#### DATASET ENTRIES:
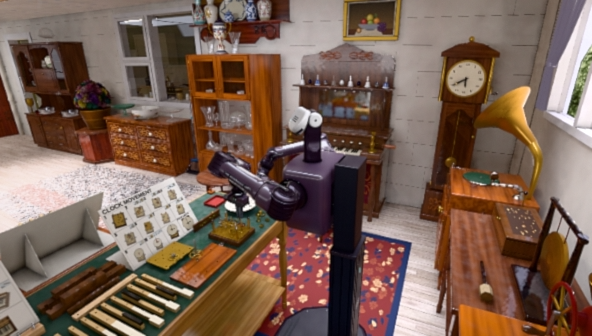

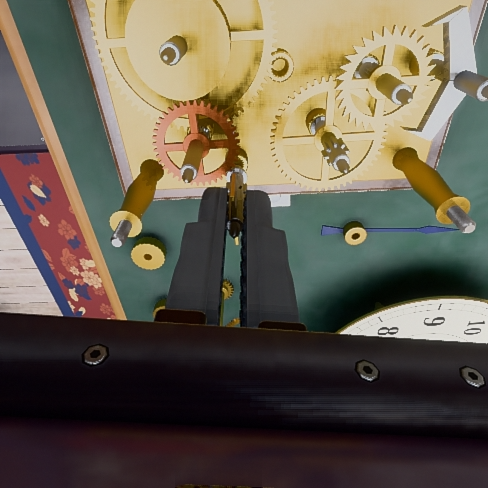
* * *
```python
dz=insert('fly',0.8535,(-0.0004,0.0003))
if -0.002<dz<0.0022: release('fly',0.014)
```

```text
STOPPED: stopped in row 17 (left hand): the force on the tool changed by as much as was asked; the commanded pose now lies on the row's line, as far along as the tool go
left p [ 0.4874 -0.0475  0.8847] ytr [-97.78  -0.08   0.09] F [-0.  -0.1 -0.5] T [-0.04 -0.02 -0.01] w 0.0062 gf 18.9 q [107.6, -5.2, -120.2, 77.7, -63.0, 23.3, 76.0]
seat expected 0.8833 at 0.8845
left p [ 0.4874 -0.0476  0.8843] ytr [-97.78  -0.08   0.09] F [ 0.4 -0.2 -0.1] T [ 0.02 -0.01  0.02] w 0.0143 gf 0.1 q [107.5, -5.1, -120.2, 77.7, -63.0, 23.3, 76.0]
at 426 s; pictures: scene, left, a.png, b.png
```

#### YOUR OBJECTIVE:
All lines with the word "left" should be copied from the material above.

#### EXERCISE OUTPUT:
STOPPED: stopped in row 17 (left hand): the force on the tool changed by as much as was asked; the commanded pose now lies on the row's line, as far along as the tool go
left p [ 0.4874 -0.0475  0.8847] ytr [-97.78  -0.08   0.09] F [-0.  -0.1 -0.5] T [-0.04 -0.02 -0.01] w 0.0062 gf 18.9 q [107.6, -5.2, -120.2, 77.7, -63.0, 23.3, 76.0]
left p [ 0.4874 -0.0476  0.8843] ytr [-97.78  -0.08   0.09] F [ 0.4 -0.2 -0.1] T [ 0.02 -0.01  0.02] w 0.0143 gf 0.1 q [107.5, -5.1, -120.2, 77.7, -63.0, 23.3, 76.0]
at 426 s; pictures: scene, left, a.png, b.png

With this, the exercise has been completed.